Uma coisa que me agradou bastante foi de como os jogadores lidaram com a narração partilhada dos resultados do conflito, um aspecto com o qual nunca tinham tido contacto. Basicamente, consoante o resultado dos dados, ou o Operations narra o sucedido (que pode ser um sucesso ou insucesso por parte do agente) ou o Agente narra o sucedido (que pode ser igualmente um sucesso ou insucesso por parte do Agente). Nos níveis de narração intermédios, entre este extremo e o outro, existe ainda a Narração do Operations com um Veto do Agente e Vice-versa. Este veto tem de acrescentar algo à narração prévia ou então alterar apenas algum detalhe desta nunca a alterando-a totalmente. Tanto eu como os jogadores vibramos muito com este poder e arranjamos twists engraçados às situações sempre com uma ponta de espetacularidade. Mas por vezes não sabíamos o que fazer com o poder de Veto: ou porque não tinhamos ideia nenhuma melhor do que tinha sido descrito ou porque achavamos a narração suficiente e interessante. Resultado: ritmo rápido de jogo!

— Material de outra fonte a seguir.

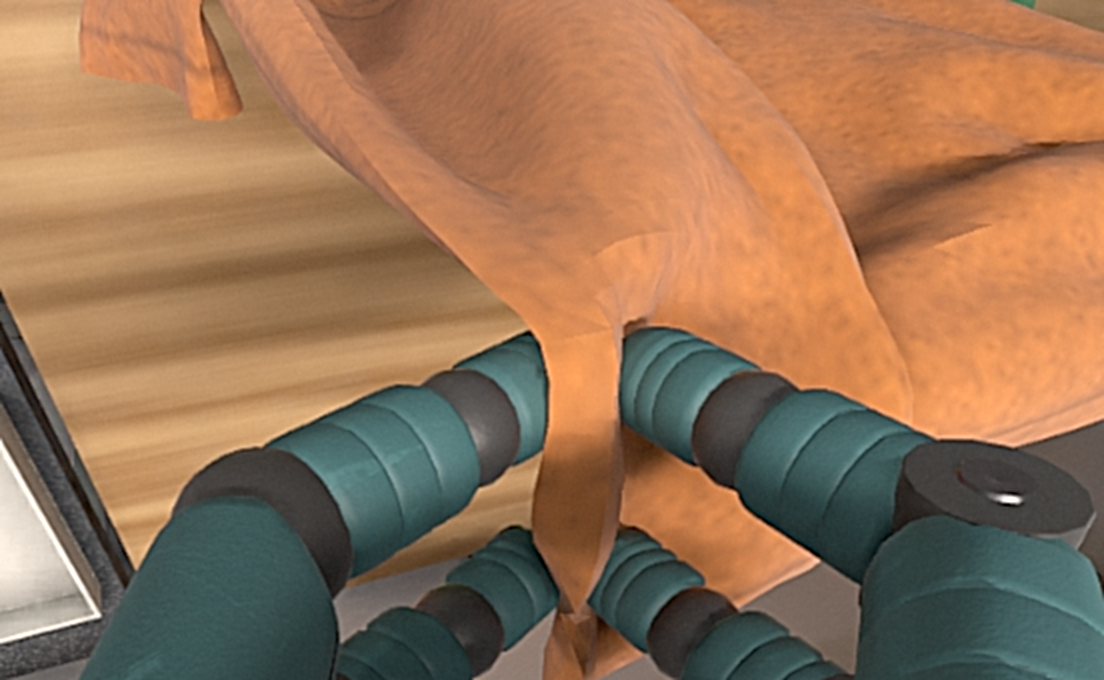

Mas por outro lado pareceu-nos demasiado rápido! Tendo já delineado como iria correr a missão parece que nos restava apenas descrever como as coisas tinham mesmoa acontecido o que resultou num jogo pequeno e muito "leve". Bem, na minha opinião, partilhada também por alguns jogadores, este facto deveu-se talvez às seguintes razões: a Planificação de uma missão de Resgate ser mais do âmbito de um missão de Operações Especiais do que de Espionagem; a mecânica do Tempo demorar demasiado tempo a contribuir para tensão providenciada pela missão ou ter efeitos pouco significativos na história; e não se ter usado outro aspecto inovador do Jogo, as regras de Confiança.

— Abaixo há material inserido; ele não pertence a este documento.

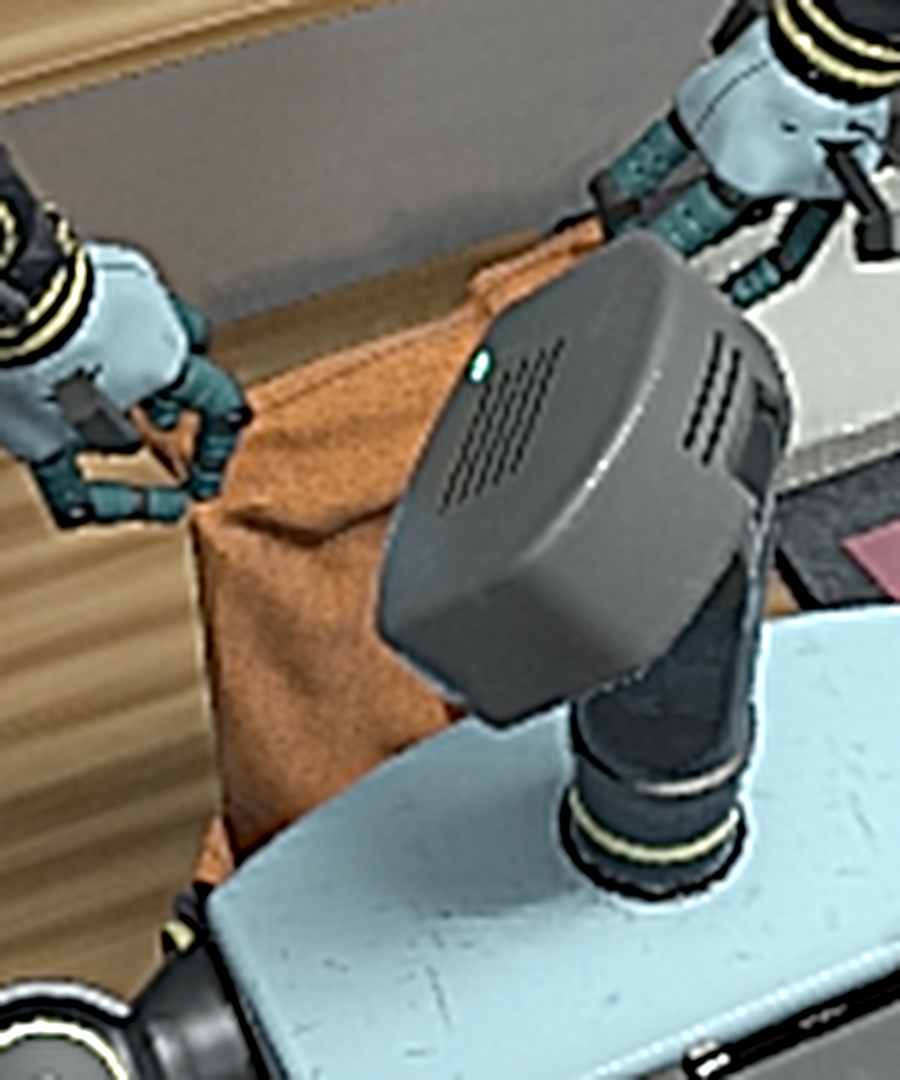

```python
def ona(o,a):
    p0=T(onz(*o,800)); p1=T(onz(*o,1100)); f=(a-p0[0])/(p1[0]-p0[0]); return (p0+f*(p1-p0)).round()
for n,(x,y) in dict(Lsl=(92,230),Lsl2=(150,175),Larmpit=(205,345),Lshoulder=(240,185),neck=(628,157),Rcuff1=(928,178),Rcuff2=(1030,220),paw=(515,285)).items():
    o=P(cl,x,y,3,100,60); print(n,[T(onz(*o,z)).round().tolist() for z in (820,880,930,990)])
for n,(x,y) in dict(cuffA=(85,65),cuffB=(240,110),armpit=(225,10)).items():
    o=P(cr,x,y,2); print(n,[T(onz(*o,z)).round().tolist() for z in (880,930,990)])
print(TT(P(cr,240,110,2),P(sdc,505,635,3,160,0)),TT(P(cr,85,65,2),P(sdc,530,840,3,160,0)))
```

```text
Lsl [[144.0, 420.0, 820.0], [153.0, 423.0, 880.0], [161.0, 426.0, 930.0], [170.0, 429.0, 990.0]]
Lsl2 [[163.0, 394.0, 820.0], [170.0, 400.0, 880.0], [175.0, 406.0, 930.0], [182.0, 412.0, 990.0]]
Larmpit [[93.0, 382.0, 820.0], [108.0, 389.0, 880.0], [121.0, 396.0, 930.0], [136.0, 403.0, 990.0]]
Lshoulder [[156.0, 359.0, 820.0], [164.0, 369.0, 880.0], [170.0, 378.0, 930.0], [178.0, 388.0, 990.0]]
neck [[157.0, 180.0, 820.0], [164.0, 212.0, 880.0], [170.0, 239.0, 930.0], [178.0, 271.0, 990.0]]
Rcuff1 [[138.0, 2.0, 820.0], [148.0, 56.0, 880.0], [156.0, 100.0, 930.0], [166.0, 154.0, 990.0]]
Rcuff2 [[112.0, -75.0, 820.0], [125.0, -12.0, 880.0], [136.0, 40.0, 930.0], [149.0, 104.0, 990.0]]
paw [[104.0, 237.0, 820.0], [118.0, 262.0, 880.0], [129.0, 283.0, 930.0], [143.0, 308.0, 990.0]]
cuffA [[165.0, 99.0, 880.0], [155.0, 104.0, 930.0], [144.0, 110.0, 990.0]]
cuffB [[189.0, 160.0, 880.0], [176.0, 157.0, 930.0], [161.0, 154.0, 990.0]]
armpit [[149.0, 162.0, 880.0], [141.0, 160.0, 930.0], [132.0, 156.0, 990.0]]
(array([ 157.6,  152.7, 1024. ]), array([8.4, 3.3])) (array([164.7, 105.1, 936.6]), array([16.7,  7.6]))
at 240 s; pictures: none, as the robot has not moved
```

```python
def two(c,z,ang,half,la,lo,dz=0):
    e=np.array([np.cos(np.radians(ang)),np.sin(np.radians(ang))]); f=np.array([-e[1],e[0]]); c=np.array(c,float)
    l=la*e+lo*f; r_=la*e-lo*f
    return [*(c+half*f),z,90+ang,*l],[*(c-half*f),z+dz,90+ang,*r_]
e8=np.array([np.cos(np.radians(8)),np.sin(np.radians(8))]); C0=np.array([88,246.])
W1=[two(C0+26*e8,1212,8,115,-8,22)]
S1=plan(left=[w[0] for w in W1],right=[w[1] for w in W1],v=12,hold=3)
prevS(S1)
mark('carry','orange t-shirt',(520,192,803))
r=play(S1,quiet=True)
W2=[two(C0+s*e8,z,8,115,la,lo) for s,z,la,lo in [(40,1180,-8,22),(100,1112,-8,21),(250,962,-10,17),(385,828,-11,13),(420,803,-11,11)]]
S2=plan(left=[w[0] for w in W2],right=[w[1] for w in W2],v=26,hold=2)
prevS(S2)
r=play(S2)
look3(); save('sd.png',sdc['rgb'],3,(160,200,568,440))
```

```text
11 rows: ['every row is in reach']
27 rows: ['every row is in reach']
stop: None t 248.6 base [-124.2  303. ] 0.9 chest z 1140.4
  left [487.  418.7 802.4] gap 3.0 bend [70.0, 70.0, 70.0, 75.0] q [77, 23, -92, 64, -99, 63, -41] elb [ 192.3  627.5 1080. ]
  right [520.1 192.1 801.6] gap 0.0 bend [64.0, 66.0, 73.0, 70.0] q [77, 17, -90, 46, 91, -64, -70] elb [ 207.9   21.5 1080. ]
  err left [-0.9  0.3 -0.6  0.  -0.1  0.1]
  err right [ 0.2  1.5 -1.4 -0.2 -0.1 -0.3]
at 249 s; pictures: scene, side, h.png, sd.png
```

Quanto à primeira, talvez eu tenha tido alguma influência no definir dos riscos tomados pelos nossos agentes, no sentido em que a narração do Operations (eu) e orientação da Planificação podia ter caminhado mais neste sentido. Ou seja mais Espionagem nua e crua! Mais tensão, mais "planos dentro de planos dentro de planos". Por outro lado todos os jogadores estavam confortáveis e entusiasmados com a direcção que tomou a Planificação, chegando até a discutirem detalhes deste fora de jogo a caminho do restaurante e na vinda! Será que era preciso reforçar mais a ideia de que era preciso estarmos todos na mesma "onda"?

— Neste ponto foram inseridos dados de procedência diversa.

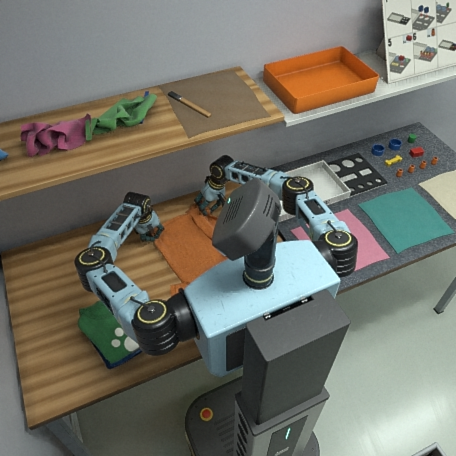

O Tempo no jogo é um aspecto interessante que define a experiência do Wilderness of Mirrors. Basicamente o autor assume que à medida que o tempo passa, a missão torna-se mais tensa e mais difícil. Existem três regras diferentes para o fazer mas o grupo acordou na mais simples: por cada 20 minutos de tempo real de jogo subtrai-se 5 aos lançamentos de cada jogador. Para os mais atentos esta versão faz com que o controle narrativo passe mais vezes para o Operations. De qualquer modo, quer pelo meu desleixo em contar precisamente os minutos passados ou por termos despachado rapidamente a missão, nunca se criou uma grande tensão em jogo. Discutiu-se se não seria antes 20 minutos de "tempo de jogo" ou se as penalidades não deveriam ser maiores. Enfim, ficamos na dúvida. Ou talvez este aspecto devia ter sido acompanhado por outro de que vou falar a seguir: Confiança!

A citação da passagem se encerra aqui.